Ce qui me pousse à lui parler du sien. Et du chagrin d’amour dont on pense l’un et l’autre qu’il est l’une des maladies les plus douloureuses qui soient. J’ose réveiller le souvenir de cet homme qui l’avait quittée pour une autre, provoquant chez elle une telle affliction qu’elle avait rangé au placard sa légendaire discrétion. A l’époque, loin de la juger, je m’étais au contraire réjoui de la voir exprimer publiquement la blessure aliénante et obsessionnelle que nous ressentons tous au sortir d’une relation toxique. « Ah ! le cri dans la forêt de la femme blessée, me lance-t-elle dans un rire. Le cri de la femme trahie, quelle tragédie ! Finalement pas si grave quand c’est par sa propre erreur. Il n’y a malheureusement pas que ceux qui en valent la peine qui provoquent de la souffrance et de la révolte en vous ! » Je ne peux qu’acquiescer, ayant jadis hurlé de douleur pour quelqu’un qui aujourd’hui me ferait bâiller.
Je ne pense pas qu’Isabelle s’aime. Mais elle se veut du bien.
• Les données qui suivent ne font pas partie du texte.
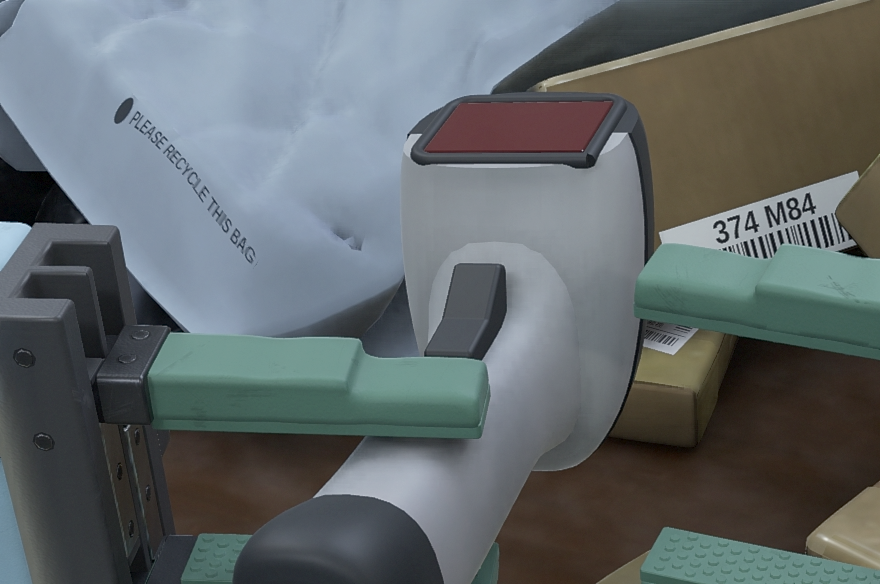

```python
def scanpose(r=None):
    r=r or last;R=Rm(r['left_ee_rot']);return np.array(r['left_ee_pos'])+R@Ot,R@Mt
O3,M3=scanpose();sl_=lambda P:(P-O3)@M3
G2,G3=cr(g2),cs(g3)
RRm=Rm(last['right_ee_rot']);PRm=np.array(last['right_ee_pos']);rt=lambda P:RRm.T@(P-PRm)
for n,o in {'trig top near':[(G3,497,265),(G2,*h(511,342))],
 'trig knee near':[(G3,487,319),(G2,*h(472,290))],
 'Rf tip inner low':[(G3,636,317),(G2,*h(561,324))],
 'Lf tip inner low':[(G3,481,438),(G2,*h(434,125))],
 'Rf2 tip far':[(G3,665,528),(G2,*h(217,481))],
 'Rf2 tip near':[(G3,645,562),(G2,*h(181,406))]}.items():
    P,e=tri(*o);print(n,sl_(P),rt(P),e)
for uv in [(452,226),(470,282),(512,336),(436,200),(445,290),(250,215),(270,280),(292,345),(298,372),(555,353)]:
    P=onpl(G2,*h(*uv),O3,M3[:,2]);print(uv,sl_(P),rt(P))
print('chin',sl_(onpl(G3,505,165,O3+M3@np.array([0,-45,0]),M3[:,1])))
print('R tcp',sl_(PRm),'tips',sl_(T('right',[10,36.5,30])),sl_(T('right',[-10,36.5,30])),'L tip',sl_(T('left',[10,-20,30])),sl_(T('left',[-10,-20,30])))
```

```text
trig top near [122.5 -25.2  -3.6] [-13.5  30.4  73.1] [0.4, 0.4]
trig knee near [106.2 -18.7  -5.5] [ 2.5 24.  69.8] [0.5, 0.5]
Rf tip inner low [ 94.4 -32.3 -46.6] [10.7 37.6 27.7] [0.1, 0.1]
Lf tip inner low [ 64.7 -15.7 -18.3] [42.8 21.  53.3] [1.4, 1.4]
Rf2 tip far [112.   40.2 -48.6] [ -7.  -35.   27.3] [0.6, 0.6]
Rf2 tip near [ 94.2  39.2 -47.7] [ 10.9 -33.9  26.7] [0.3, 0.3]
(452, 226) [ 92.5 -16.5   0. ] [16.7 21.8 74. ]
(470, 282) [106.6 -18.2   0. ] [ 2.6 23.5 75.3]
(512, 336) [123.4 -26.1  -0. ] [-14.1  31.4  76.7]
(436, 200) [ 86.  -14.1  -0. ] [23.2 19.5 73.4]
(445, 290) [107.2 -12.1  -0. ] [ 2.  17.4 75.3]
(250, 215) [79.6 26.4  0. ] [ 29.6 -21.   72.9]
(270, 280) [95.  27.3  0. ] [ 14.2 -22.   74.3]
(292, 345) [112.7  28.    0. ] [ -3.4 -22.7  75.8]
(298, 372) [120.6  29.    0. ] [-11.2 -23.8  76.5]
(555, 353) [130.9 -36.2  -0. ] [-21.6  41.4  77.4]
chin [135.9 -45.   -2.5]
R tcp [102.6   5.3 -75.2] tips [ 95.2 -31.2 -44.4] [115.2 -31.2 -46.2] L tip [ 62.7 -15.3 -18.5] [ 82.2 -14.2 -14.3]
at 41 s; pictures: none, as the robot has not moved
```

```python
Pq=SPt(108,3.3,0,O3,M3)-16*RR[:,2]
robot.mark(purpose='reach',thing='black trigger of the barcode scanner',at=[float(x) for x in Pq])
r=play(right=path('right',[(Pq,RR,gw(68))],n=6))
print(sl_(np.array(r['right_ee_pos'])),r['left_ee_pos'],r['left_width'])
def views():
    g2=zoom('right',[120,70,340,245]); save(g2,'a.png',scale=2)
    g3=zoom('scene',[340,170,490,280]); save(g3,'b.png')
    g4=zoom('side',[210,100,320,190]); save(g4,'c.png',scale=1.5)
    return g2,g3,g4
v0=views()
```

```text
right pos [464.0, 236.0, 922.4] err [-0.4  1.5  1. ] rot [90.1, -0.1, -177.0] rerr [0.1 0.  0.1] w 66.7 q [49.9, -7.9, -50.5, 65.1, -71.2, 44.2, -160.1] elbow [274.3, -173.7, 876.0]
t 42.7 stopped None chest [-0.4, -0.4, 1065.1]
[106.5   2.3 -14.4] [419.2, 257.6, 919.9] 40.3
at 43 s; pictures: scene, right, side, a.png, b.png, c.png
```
« Parfois un homme s’invite parce qu’il rentre dans votre schéma bancal de trauma, dans une carence affective qui vous a dépersonnalisé. Et on se rend compte plus tard que celui qui trônait dans votre cerveau n’était que le reflet de l’amour qu’on n’avait pas assez pour soi ! Les deux seuls hommes que j’ai passionnément aimés sont les pères de mes deux fils. Votre chance à vous, Nicolas, c’est que de vos chagrins vous avez pu tirer des pièces et des films. Mes désespoirs profonds, je n’ai pas toujours été capable d’en faire quelque chose de créatif, qui soigne et qui sublime. Loin de là. Mais c’est ainsi. On se guérit petit à petit…Vous m’accorderez bien une petite résilience, devrait-on se réclamer à soi-même, l’être qu’il faut aimer. »
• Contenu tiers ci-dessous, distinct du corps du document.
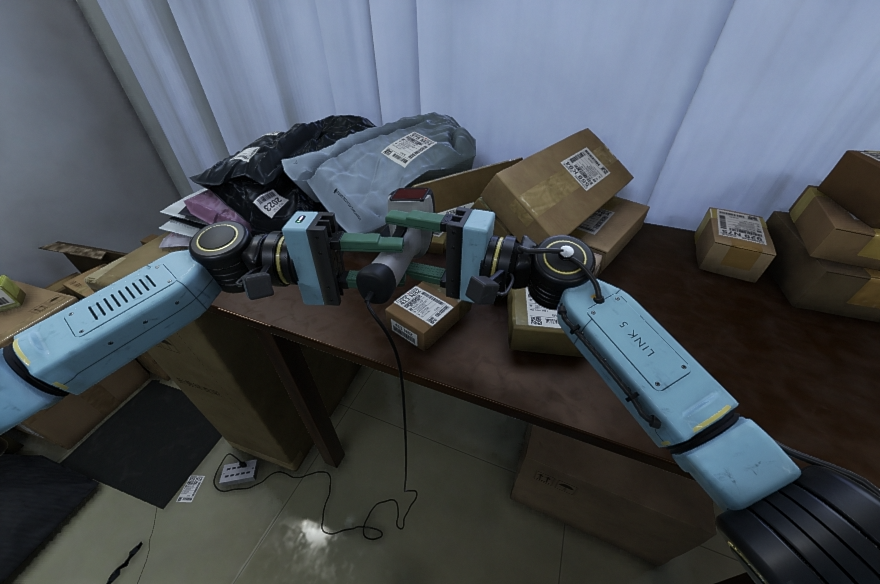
Je ne pense pas qu’Isabelle s’aime. Mais elle se veut du bien. Et, au passage, nous en procure. Comme Fanny Ardant qui ne cesse de nous surprendre, Adjani fait partie de ces femmes qui ont l’immense talent de nous rendre plus sensibles. La nuit tombe, on demande l’addition et on remet ce maudit masque. Il pleut sur Paris. Mon été meurtrier s’éloigne – comme Isabelle qui disparaît dans une ruelle. Aucun passant qu’elle croise ne saura que c’est elle. C’est désormais une femme tout ce qu’il y a de plus normal puisqu’il est devenu normal de se cacher. Jusqu’à nouvel ordre, plus personne ne viendra bousculer sa pudeur.